Вот в один из таких приездов Лида и оставила соседке свой адрес и телефон. На всякий случай, сказала она, опуская газа – мало ли что может случиться… Вот и случилось.
Позвонить Лидии Александровне можно прямо с утра. Слава Богу, несмотря на хроническое безденежье, простенький мобильник Наталья себе прикупила. Но ведь с работы осиротевшую Лиду без официального документа, скорее всего, никто не отпустит. Значит, получив справку о смерти, что само по себе процесс не быстрый даже для медработника, надо будет еще заверить в больнице текст телеграммы. То есть пока идет вскрытие – смерть-то внезапная! – для экономии времени нужно смотаться на почту за бланком…
А как быть с похоронным бюро? Впрячься самой или уж Лиду дождаться? Впрочем, сейчас хоть здесь не будет проблем. Спасибо перестройке, ритуалсервис работает безотказно и круглосуточно – вон у остановки рекламный плакат. Дело поставлено широко и на совесть.

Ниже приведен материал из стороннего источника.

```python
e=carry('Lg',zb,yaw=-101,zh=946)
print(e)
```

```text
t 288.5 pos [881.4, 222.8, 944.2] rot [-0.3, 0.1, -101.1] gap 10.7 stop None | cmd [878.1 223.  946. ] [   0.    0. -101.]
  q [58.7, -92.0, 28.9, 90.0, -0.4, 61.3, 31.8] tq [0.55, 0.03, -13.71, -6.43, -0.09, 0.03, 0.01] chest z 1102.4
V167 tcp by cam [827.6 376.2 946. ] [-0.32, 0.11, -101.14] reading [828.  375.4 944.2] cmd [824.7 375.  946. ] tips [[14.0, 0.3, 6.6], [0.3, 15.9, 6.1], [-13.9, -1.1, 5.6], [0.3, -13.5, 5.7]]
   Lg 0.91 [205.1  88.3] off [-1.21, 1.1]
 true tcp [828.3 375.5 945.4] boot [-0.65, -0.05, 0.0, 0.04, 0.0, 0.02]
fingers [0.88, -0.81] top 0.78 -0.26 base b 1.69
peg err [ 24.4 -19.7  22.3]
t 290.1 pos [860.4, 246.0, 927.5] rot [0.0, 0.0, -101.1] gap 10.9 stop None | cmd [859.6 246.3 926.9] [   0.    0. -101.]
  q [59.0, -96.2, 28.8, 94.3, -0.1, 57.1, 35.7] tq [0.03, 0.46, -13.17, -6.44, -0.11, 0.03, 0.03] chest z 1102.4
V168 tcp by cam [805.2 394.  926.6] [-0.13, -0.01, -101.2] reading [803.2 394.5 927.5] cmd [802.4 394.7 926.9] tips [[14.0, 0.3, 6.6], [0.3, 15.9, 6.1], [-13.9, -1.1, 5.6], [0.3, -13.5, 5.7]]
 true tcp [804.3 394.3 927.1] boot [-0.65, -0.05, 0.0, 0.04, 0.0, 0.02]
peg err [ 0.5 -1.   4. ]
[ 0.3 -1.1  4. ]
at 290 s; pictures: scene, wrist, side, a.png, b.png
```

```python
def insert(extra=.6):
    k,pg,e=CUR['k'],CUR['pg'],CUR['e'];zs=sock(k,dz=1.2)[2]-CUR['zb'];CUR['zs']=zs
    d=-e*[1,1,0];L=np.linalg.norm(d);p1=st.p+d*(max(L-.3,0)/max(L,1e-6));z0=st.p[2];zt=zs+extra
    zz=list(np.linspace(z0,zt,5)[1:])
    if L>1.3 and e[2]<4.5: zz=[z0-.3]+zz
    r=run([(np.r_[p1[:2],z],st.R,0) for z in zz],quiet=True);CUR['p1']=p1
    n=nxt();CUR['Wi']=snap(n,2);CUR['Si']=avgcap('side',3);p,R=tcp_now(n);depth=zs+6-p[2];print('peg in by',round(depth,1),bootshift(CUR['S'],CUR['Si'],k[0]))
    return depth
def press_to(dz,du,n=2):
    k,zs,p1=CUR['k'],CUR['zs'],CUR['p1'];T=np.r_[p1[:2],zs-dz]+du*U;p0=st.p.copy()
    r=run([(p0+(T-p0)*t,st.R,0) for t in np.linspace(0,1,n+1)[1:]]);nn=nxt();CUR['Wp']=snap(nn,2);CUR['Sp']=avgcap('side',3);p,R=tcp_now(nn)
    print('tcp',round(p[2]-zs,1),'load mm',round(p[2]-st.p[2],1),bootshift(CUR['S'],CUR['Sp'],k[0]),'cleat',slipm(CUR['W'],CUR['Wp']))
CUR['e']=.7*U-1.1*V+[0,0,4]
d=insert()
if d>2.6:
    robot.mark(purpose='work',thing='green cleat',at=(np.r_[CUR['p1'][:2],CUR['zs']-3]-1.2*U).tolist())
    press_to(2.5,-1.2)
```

Наверное, не зря говорят, что похоронный бизнес один из наиболее прибыльных. Кто уж станет скупиться в такие минуты! И надо отдать погребальщикам должное, дело свое они знают отлично. Куда девались привычные прежде неуклюжие, под хмельком, амбалы, за выпивку несущие гроб, и могильщики, едва ковыряющие дрожащими лапками землю за стабильную таксу «четвертак и вина, сколько выпьем»! Теперь приличные мужички в униформе вынесут, унесут, закопают как надо и без проблем. Только деньги плати. Вот именно, деньги…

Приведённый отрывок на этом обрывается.